Again, that’s not what the spate of GOP-sponsored voter ID laws are designed to do. That is their practical outcome, though, and disenfranchising 3% of the US population by race is an outcome that demands a very good explanation. So far, that explanation has not been forthcoming. There were almost certainly cases of voters misrepresenting their identities in the 2008 and 2010 elections, but we don’t know about them. We do know that 25% of African-Americans do not have government-issued photo ID.

To a reasonable legislator, the prospect of disenfranchising a quarter of the black population would demand proof of significant fraud to make any ID law a net positive. But the Republican Party of 2012 appears to be short on reasonable legislators and long on savvy politicians. The 2012 GOP does not need evidence of fraud, because for them fraud is the only plausible explanation for what happened in 2008.

It is not possible that America picked a black lawyer to be president instead of a white war hero. It cannot have happened because the the party had just seated one of the worst presidents in American history, or because their war hero ran a staggeringly inept campaign, or because their increasingly radical platform appeals to a rapidly dwindling constituency. All of those explanations would require a GOP that has decided its ends justify any means to consider that it might be fallible.

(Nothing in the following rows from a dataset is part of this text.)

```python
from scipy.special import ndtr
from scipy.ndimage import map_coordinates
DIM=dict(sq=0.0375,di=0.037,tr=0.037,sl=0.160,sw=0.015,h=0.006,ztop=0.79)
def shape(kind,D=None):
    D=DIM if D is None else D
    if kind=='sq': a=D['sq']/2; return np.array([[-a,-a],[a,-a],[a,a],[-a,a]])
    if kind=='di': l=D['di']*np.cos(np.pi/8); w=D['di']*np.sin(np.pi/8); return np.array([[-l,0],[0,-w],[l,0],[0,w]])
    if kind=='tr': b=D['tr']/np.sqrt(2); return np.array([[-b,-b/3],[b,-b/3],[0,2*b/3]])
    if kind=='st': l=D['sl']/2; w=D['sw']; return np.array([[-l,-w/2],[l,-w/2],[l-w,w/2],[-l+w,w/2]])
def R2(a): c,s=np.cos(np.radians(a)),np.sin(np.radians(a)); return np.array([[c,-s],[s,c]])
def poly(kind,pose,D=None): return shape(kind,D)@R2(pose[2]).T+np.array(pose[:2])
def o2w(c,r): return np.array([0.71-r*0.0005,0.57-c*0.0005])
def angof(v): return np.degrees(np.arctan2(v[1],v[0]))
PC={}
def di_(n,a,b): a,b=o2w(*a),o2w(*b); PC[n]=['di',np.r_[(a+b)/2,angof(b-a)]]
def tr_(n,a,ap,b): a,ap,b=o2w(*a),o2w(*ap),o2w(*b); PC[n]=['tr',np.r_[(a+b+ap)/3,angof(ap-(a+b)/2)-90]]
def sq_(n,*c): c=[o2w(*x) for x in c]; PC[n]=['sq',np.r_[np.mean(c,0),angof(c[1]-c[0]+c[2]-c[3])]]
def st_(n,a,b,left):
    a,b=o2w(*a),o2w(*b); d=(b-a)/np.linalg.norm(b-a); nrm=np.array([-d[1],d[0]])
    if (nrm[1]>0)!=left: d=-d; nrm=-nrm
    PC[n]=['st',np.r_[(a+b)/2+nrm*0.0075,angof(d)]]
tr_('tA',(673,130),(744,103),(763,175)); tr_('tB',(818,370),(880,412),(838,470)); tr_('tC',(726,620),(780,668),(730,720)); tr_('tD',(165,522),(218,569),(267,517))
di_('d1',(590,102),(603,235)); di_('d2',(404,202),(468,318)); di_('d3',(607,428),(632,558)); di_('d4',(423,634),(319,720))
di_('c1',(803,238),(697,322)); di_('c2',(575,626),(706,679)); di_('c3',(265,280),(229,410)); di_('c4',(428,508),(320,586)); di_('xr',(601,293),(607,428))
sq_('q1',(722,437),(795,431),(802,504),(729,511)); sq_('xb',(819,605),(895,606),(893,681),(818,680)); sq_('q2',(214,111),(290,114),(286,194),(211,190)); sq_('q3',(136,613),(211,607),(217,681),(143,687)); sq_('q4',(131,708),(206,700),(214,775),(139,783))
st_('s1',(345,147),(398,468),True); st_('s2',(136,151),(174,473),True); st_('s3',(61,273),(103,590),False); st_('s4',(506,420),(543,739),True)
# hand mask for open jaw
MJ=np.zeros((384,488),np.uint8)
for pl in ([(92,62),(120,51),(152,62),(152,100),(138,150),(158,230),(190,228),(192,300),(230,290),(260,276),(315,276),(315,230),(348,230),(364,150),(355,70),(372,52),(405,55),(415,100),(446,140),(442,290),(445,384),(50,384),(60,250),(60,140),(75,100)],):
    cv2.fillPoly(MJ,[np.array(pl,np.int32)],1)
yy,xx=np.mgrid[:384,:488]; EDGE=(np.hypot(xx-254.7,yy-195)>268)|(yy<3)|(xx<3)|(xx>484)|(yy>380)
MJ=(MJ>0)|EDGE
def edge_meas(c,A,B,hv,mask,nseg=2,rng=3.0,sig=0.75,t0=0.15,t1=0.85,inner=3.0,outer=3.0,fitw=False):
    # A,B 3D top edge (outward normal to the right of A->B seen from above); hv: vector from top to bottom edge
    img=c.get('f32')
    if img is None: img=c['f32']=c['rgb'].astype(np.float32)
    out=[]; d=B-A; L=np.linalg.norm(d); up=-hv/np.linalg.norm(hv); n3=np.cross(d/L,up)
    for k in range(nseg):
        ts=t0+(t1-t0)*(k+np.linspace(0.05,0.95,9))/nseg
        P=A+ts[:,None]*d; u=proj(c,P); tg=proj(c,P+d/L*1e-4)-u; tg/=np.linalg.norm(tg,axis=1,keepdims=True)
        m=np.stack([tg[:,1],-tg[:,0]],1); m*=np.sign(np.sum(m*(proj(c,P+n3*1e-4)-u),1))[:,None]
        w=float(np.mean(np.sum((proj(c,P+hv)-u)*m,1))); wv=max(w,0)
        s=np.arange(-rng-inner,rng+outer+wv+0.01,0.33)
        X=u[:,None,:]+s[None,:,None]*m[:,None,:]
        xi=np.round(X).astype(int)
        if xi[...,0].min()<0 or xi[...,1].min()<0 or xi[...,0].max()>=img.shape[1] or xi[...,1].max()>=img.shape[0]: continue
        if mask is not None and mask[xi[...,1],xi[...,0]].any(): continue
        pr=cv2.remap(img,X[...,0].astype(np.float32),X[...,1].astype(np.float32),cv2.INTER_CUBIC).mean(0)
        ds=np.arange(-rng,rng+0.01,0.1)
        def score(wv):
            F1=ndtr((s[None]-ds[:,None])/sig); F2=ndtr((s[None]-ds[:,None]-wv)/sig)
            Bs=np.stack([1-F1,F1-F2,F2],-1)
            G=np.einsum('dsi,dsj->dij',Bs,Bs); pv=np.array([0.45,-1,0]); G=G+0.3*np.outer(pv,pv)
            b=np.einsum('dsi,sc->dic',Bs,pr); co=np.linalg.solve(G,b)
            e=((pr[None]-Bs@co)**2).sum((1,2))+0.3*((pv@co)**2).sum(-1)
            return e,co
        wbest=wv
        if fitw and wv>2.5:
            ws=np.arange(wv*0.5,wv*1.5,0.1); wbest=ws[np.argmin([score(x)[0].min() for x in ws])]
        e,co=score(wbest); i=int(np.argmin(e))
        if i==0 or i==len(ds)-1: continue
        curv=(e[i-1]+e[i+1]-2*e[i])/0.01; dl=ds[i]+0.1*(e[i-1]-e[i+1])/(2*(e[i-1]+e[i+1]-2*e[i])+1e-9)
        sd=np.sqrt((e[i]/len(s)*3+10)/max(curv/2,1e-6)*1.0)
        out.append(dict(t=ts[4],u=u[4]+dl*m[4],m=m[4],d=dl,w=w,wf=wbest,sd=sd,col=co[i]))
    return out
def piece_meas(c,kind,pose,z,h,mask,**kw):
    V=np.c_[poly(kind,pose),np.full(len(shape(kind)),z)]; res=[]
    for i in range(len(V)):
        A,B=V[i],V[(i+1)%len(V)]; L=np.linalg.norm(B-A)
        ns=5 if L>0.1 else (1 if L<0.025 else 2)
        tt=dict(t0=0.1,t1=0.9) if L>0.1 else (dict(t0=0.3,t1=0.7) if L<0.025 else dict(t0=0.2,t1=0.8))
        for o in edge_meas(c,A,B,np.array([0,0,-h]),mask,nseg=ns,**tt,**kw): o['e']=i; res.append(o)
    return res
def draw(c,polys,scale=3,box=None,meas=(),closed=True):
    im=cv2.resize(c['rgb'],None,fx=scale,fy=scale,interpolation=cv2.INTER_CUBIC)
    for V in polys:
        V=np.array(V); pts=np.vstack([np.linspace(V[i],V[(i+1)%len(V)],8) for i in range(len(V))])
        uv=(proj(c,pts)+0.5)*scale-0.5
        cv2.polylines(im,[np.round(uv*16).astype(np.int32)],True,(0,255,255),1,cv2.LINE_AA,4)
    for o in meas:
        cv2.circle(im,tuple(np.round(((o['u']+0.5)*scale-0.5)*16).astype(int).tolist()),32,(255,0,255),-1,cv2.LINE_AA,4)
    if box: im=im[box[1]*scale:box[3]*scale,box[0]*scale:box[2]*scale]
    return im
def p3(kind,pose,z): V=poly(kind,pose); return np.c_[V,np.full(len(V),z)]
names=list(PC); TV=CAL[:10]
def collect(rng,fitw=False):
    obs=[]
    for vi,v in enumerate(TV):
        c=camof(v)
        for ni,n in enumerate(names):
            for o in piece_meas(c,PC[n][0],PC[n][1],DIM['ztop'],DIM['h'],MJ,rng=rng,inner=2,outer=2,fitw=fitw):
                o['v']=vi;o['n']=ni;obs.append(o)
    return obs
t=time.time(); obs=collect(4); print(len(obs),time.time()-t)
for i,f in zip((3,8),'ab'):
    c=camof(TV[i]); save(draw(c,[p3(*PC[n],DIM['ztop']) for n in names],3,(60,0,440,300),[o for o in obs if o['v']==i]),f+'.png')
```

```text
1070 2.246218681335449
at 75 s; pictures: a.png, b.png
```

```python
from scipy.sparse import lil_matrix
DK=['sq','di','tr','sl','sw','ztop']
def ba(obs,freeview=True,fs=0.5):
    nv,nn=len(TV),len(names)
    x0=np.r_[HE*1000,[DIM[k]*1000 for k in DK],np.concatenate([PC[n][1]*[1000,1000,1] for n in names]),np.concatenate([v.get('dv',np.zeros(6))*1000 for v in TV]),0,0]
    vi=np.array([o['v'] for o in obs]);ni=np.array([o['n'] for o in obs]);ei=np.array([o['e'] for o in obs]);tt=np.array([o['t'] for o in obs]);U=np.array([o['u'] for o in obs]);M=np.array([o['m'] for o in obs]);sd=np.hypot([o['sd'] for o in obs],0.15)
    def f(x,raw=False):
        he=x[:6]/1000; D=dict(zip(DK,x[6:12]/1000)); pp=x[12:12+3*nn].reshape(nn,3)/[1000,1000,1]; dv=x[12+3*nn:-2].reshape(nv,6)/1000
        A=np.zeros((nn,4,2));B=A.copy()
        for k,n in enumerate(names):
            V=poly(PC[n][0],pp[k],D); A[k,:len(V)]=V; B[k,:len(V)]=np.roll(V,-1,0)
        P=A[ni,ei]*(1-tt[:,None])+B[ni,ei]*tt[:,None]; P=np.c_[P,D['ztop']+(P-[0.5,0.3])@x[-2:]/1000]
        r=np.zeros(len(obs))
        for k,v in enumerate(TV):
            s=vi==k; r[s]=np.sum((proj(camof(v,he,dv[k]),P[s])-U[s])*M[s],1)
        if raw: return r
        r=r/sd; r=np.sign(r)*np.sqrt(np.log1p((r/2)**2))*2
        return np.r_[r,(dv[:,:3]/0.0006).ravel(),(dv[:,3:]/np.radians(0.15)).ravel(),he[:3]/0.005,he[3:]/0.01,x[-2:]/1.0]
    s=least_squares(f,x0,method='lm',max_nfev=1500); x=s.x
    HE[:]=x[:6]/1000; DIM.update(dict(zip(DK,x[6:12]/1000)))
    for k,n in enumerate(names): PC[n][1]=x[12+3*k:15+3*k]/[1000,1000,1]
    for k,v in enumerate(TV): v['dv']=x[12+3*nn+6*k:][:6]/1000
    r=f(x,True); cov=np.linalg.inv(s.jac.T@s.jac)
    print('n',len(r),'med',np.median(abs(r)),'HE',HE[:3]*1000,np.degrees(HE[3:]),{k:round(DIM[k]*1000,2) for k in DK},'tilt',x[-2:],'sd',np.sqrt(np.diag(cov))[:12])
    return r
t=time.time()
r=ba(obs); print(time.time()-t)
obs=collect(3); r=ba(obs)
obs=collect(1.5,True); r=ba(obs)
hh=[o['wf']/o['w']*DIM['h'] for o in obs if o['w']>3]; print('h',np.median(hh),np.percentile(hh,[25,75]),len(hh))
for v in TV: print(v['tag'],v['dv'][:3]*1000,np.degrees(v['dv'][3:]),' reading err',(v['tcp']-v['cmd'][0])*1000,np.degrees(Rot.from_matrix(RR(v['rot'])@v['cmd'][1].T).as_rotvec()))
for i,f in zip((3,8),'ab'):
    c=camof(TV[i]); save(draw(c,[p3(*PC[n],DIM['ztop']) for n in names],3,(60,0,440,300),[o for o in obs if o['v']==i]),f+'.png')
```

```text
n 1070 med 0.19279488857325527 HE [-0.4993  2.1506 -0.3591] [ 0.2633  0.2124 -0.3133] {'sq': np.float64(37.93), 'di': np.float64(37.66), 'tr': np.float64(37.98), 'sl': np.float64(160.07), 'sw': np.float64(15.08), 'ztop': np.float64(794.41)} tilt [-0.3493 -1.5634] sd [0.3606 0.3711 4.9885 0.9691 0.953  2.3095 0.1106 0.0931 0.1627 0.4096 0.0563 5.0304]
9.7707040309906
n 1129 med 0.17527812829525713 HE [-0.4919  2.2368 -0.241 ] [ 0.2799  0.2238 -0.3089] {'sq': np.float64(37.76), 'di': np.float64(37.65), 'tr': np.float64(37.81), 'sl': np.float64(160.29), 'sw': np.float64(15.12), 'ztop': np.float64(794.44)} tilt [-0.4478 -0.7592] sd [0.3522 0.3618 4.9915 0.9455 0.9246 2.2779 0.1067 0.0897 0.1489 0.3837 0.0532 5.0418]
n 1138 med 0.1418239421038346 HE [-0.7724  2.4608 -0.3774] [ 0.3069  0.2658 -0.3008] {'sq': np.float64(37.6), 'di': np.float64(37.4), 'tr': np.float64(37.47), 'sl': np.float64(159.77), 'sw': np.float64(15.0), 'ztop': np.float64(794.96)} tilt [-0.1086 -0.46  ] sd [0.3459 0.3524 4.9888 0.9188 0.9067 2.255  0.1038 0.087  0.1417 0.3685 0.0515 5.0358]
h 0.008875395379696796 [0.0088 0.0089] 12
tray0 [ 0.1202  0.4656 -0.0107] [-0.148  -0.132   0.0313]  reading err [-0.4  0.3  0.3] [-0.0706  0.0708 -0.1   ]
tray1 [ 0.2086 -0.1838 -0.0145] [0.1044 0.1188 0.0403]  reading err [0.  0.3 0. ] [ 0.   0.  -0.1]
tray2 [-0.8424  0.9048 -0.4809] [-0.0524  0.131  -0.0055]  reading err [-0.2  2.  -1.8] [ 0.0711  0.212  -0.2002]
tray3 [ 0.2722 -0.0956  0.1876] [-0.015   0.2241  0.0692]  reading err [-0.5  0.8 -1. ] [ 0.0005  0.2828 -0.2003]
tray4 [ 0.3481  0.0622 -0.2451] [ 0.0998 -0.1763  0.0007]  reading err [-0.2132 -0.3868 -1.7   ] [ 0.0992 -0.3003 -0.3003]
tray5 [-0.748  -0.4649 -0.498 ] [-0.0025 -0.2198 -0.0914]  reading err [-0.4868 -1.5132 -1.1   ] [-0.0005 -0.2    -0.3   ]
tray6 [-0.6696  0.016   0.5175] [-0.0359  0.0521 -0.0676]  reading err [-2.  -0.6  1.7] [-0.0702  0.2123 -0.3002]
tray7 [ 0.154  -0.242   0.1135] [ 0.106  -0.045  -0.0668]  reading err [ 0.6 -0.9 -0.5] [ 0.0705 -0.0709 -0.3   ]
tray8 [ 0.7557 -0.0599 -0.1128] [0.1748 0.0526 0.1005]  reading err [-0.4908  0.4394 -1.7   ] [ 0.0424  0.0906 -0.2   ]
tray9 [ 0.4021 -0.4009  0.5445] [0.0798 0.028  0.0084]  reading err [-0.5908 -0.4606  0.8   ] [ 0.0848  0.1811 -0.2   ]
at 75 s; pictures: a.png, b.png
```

Better to declare the election of 2008 wasn’t real, and to take steps to ensure that 10 million people who are likely to want Barack Obama to be president can’t impose their illegitimate wills again. Don’t get me wrong: I think conservative politics has a lot to offer the United States, especially now. I question the value of a party that would invest so many resources in a national campaign to fight voter fraud, however, when we have almost no evidence that it exists. Imagine what the Republican Party could accomplish if it addressed a real problem. Imagine how many votes that would get them.